You assume that alcohol is the problem; whereas often, even though I could be wrong; excess drinking is more often a symptom of other problems (stress, anxiety, depression, social pressure, etc.) Getting rid of symptoms does not heal the problem.
Edit for @AtlasLion ("posting too fast - please slow down"): I'm at the point where, at my levels, I feel that it is alarmism. I get that drinking alcohol is never risk-free, but by the same logic, standing outside under a tree is never risk-free. A car ride is never risk-free. Using a cell phone in public is never risk-free. Meeting a stranger is not risk-free. Taking a vaccine is not risk-free. Getting married is certainly not risk-free.

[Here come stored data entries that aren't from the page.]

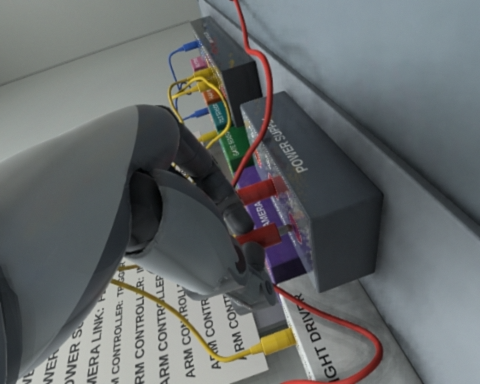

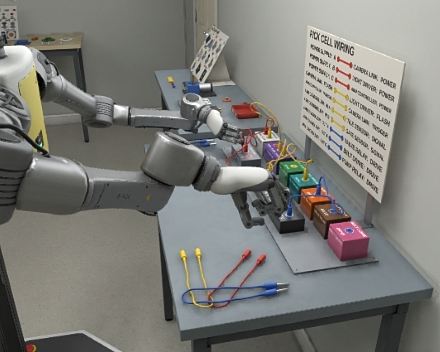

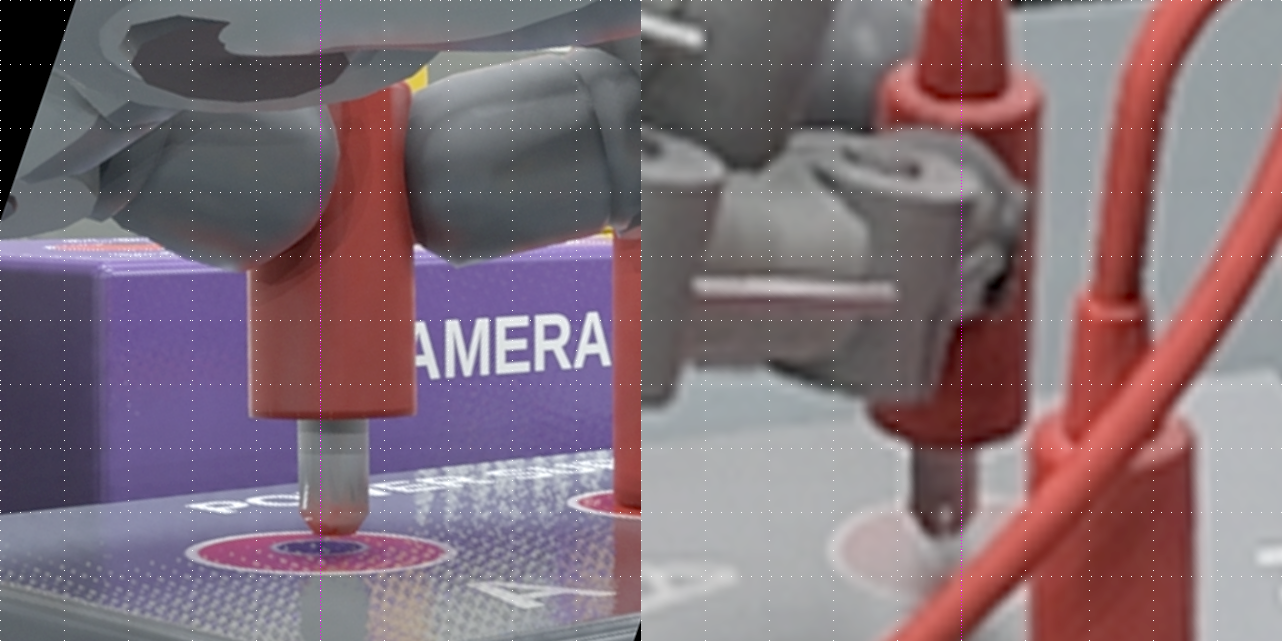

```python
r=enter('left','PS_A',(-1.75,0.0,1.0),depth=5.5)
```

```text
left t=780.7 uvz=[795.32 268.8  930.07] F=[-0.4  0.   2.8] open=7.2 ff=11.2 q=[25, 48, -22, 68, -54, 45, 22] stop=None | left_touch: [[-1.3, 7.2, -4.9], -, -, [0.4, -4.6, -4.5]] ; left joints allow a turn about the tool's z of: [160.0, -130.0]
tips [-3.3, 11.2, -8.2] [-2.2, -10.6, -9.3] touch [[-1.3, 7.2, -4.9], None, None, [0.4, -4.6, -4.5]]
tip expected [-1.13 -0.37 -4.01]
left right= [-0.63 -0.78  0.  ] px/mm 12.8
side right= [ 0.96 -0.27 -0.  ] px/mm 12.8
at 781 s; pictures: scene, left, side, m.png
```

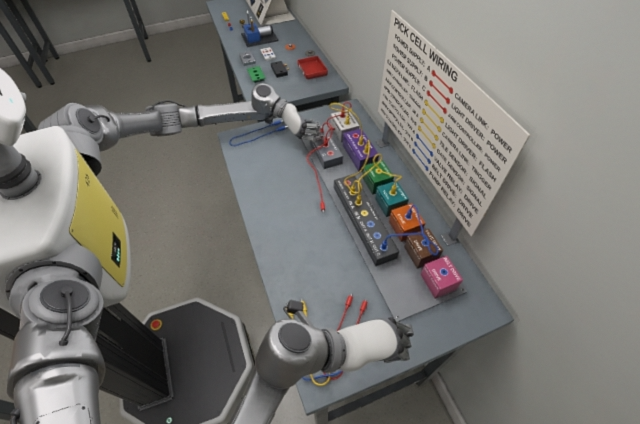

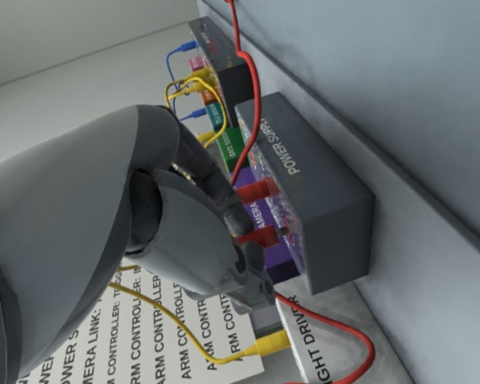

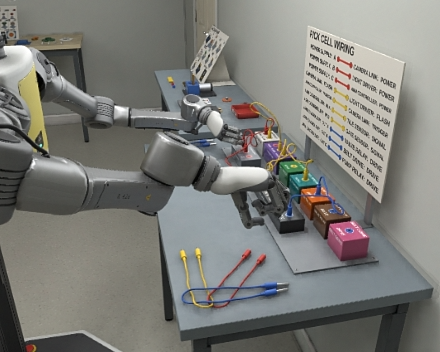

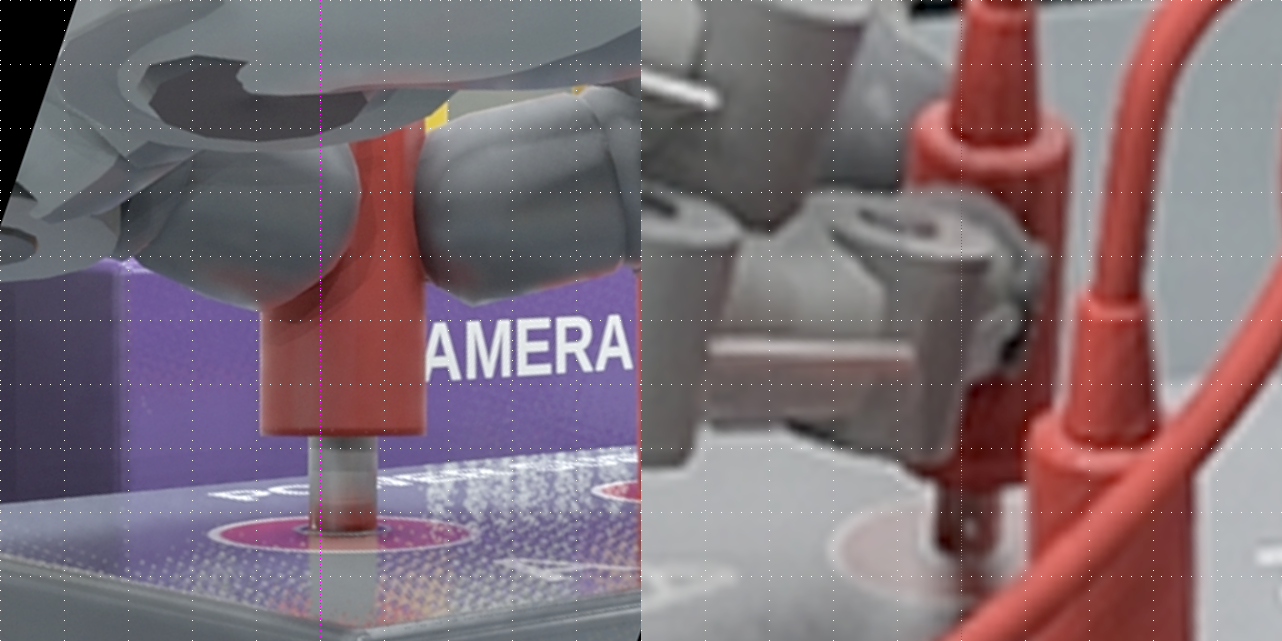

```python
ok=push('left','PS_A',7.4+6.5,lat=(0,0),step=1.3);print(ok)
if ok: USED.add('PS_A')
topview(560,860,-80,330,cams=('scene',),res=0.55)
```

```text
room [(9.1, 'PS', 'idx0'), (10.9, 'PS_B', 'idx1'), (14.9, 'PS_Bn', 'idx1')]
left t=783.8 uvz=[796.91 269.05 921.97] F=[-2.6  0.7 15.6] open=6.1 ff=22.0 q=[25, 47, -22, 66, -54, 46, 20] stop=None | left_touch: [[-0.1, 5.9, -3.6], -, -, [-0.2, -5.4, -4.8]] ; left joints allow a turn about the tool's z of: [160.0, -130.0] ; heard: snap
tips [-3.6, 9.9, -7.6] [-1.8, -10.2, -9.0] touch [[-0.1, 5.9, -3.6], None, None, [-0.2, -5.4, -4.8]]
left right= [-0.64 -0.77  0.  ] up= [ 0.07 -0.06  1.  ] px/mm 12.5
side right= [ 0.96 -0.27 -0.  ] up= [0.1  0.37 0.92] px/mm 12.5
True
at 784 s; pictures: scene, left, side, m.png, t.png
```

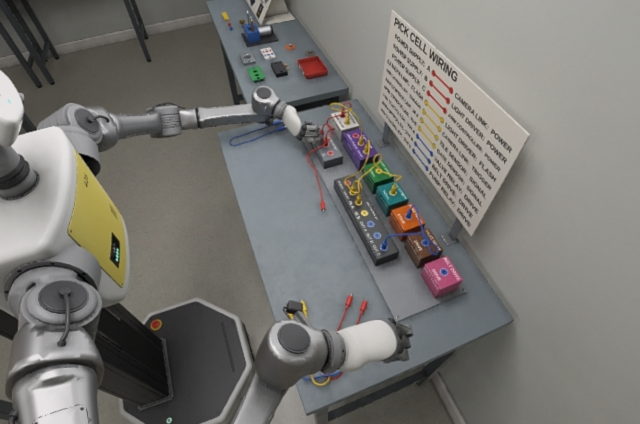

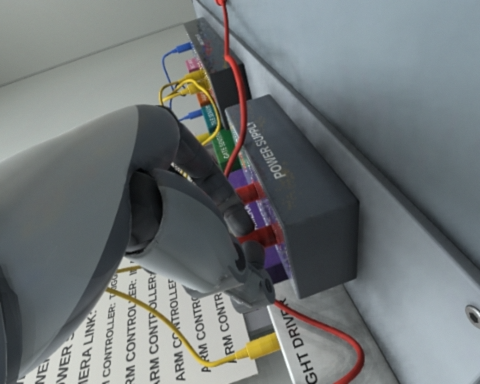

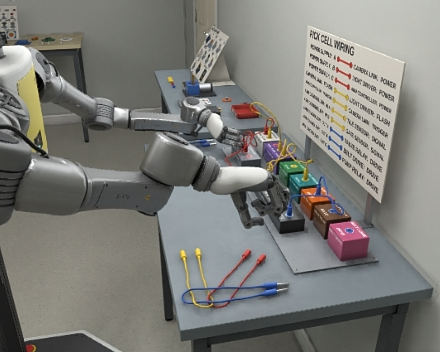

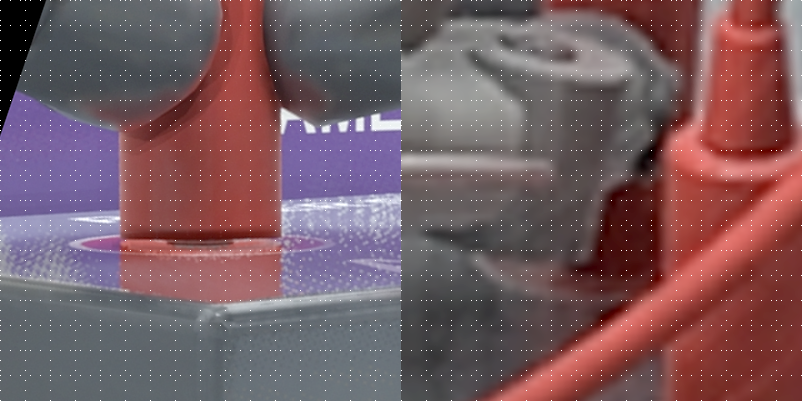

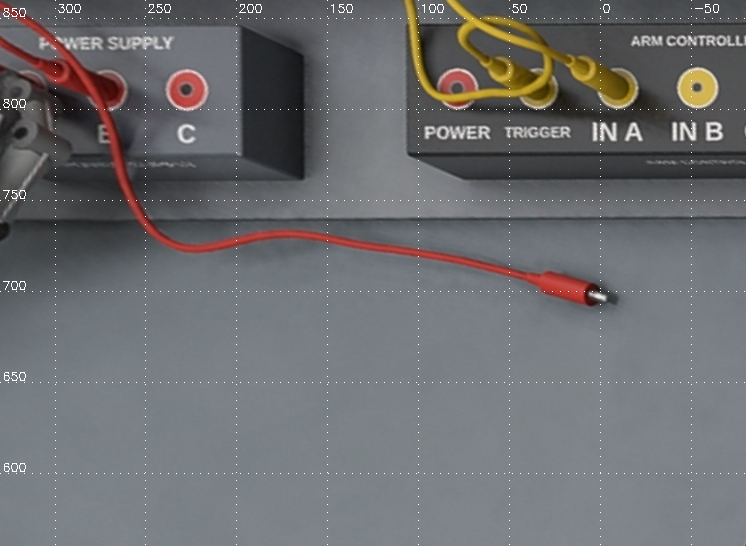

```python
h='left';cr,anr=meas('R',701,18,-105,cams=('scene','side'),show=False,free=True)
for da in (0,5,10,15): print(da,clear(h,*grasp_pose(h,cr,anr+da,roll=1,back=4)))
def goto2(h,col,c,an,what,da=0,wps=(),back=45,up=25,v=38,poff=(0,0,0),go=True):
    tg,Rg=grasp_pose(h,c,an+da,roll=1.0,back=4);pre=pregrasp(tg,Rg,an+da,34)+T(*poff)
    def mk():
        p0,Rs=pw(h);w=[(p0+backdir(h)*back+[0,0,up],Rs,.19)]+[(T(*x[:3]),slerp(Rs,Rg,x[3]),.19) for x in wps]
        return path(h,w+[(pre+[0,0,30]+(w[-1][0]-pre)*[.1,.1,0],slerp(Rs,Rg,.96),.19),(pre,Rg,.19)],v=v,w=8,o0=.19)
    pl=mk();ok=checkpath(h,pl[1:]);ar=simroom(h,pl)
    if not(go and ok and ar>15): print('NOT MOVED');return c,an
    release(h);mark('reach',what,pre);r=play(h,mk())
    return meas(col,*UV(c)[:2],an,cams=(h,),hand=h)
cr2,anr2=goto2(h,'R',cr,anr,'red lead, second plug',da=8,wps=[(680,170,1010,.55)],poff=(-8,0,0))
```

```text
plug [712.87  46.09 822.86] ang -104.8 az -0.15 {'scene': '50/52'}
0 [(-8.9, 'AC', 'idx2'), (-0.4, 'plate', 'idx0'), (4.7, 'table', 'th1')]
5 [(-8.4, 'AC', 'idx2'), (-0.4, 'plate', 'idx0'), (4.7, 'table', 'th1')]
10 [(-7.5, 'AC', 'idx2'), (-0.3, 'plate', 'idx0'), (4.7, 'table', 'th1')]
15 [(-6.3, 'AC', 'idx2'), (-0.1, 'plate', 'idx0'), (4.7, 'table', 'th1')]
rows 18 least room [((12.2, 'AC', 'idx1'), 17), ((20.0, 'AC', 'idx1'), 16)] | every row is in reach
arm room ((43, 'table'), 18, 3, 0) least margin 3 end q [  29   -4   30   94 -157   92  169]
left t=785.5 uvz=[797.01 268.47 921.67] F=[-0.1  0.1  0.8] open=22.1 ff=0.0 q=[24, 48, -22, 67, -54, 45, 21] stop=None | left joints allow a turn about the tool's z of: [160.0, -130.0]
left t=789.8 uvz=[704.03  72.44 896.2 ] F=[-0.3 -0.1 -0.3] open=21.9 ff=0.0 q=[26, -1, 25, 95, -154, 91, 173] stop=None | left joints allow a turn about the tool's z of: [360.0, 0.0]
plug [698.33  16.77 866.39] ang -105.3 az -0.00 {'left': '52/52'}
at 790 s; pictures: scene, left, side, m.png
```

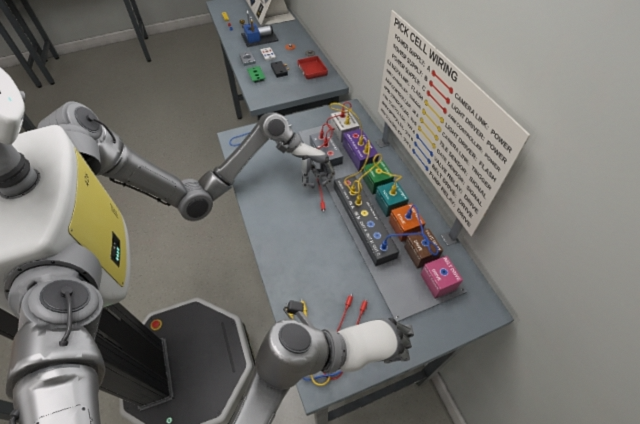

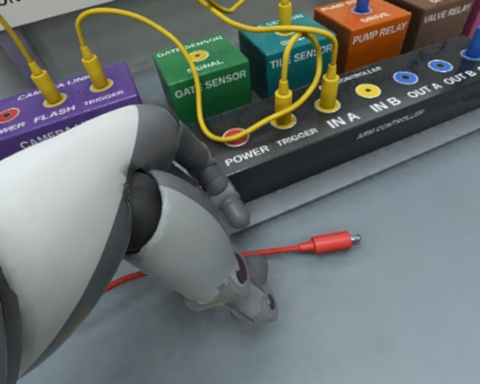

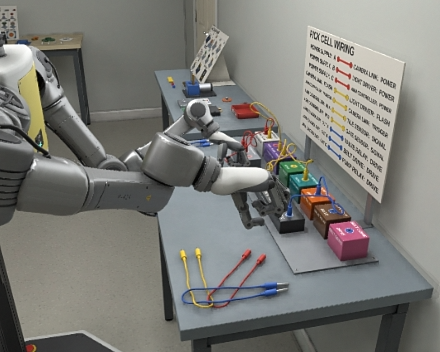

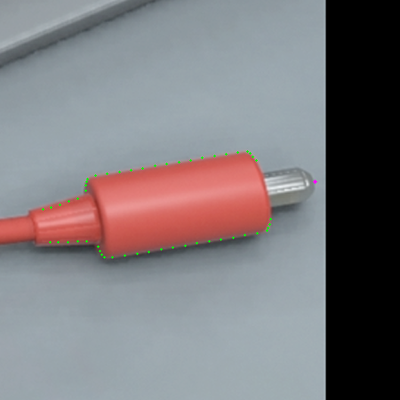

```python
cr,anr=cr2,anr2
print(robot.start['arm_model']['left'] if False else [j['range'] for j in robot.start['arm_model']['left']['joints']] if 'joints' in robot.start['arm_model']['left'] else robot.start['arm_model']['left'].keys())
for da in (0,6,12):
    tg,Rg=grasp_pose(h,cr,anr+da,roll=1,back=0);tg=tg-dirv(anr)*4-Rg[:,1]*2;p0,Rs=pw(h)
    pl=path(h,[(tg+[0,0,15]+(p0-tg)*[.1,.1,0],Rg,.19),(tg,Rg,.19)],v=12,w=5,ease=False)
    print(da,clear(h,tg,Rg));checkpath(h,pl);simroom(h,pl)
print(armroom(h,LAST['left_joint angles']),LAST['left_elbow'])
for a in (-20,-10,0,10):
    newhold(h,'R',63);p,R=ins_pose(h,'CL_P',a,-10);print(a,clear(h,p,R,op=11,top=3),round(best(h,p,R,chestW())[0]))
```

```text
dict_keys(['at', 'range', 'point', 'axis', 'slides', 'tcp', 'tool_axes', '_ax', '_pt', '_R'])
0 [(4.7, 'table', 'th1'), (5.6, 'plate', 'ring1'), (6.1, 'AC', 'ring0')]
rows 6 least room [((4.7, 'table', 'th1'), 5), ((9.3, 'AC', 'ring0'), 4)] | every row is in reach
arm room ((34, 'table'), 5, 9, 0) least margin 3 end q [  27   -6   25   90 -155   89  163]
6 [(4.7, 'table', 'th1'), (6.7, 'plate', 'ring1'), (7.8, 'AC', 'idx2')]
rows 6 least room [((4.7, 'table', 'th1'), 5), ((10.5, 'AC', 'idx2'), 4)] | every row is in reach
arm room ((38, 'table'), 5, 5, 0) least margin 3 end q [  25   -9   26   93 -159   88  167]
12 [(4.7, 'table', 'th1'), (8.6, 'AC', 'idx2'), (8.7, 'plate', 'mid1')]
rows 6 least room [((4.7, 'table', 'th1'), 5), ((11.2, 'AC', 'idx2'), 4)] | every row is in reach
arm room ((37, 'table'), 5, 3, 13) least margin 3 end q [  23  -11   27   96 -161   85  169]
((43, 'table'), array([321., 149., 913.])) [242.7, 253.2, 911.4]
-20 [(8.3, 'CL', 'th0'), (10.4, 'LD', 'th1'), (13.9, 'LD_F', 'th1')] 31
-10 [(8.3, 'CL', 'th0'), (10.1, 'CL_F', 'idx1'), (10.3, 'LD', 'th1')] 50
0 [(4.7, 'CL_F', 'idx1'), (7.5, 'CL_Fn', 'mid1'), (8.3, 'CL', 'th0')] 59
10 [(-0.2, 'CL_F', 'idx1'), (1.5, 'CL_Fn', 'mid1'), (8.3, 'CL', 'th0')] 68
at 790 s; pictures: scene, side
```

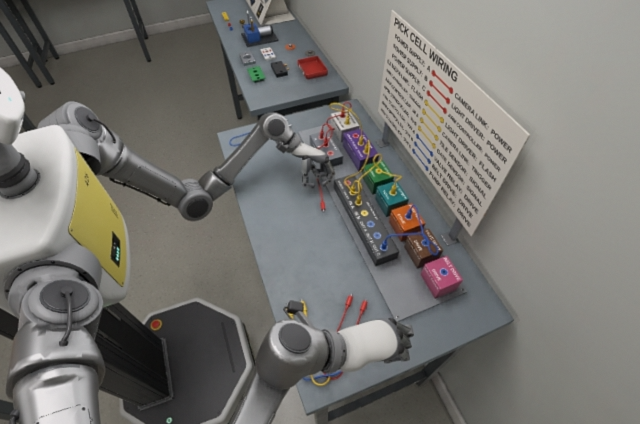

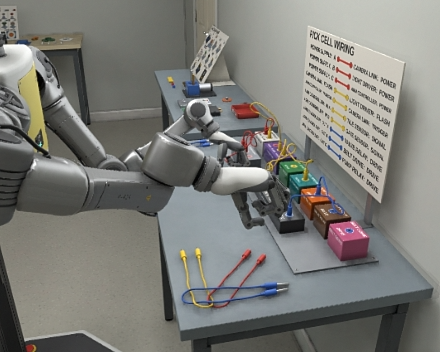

It's that kind of risk in my mind.
> I keep it to a single drink and can go weeks with them in my fridge without taking a swig.
Are you me? But really, in my experience, (and I’m nearly double the legal drinking age) we are the minority. When I was college age (even though I didn’t do the standard US 4 year stint, but was adjacent to it and all the fraternity etc shenanigans that come with it) it was about rage bingeing. Now amongst my professional friends and colleagues, some of whom are parents, I am the _only_ one either not drinking or stopping after just one. I prefer driving myself everywhere because inevitably someone wants another round when I want to get back to my kids before bedtime, or we’re on the way home from a remote trip and I don’t want to ride with someone that’s already sloshed and wants to bring a “road soda” with them. I kind of dread work trips because while I do like many of my colleagues, there is way too much alcohol consumption, like, late nights every night for a week straight.
People become skilled at hiding their inebriated state, and like pathological liars, believe themselves that they “aren’t that drunk”.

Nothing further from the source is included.